How Virasoro constraints imply conformal symmetry?

Question

On one of the string theory notes I read that the conformal symmetry of the bosonic string theory is implied by virasoro constraints. Could someone explain what is the relationship between conformal symmetry and the virasoro constraints?

Answer 1

In bosonic string theory, we apply reparametrisation invariance and Weyl invariance to put the worlsheet metric in conformal gauge, i.e. $h_{\mu\nu}=\eta_{\mu\nu}$. However, there exists a residual symmetry, which in light cone-coordinates is $\sigma^+\to f(\sigma^+)$ and $\sigma^-\to f(\sigma^-)$. Moreover, in light cone coordinates, the conservation laws of the energy-momentum tensors read $\partial_-T_{++}=0$ and $\partial_+T_{--}=0$. These facts imply an infinite number of conserved charges:

$$ L_f=2T\int_0^l d\sigma \,f(\sigma^+)T_{++}(\sigma^+)$$

For a closed string, taking into account the periodic boundary conditions, one chooses $f$ in the form $f(\sigma^{\pm})=\exp(\frac{2\pi i}{l} m\sigma^{\pm})$. The Virasoro generators are defined to be the corresponding charges at $\tau=0$:

$$ L_n=-\frac{l}{4\pi^2}\int_0^ld\sigma\, e^{-\frac{2\pi i}{l}n\sigma}T_{--}$$

$$ \bar{L}_n=-\frac{l}{4\pi^2}\int_0^ld\sigma\, e^{\frac{2\pi i}{l}n\sigma}T_{++} $$

The Poisson brackets are

$$ \{ L_m,L_n\}=-i(m-n)L_{m+n}, \hspace{3mm} \{ \bar{L}_m,\bar{L}_n\}=-i(m-n)\bar{L}_{m+n}, \hspace{3mm}\{ \bar{L}_m,L_n\}=0$$

This algebra is calles Virasoro algebra.

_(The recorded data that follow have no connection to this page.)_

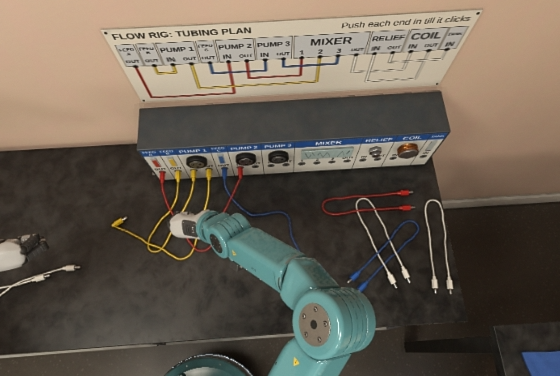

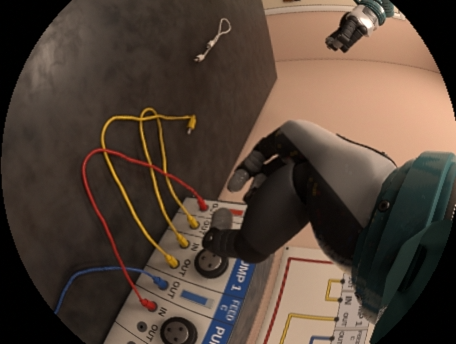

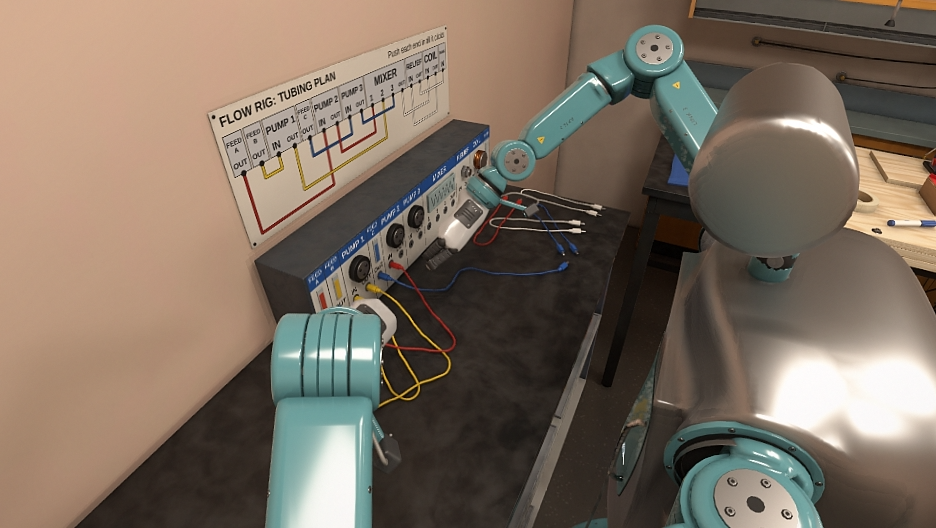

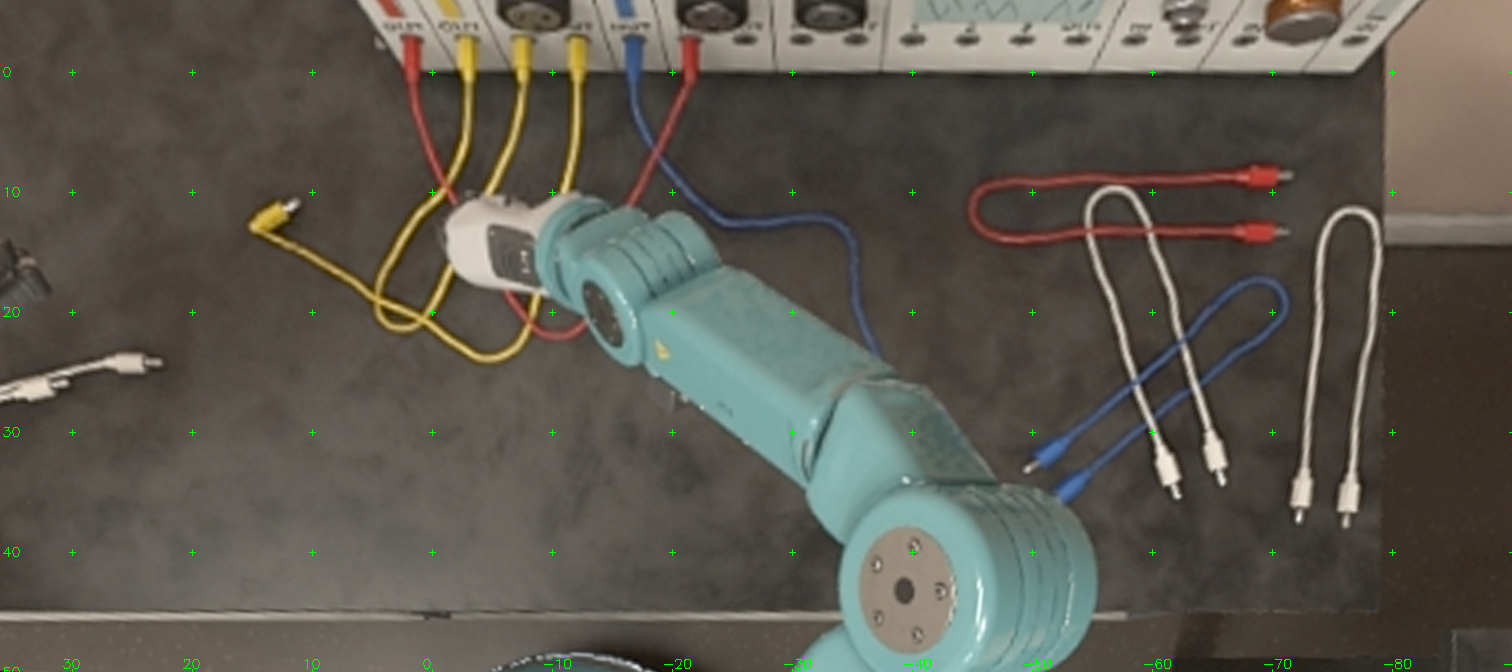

If we replace Poisson brackets by Lie brackets, a realisation of the Virasoro algebra is furnished by the vector fields

$$\bar{L}_n=e^{\frac{2\pi i}{l} n\sigma^+}\partial_+, \hspace{3 mm} L_n=e^{\frac{2\pi i}{l} n\sigma^-}\partial_- $$

If we define the variable $z=e^{\frac{2\pi i}{l} n\sigma^-}$, then $L_n=iz^{n+1}\partial_z$, which are the generators of the conformal group in two dimensions.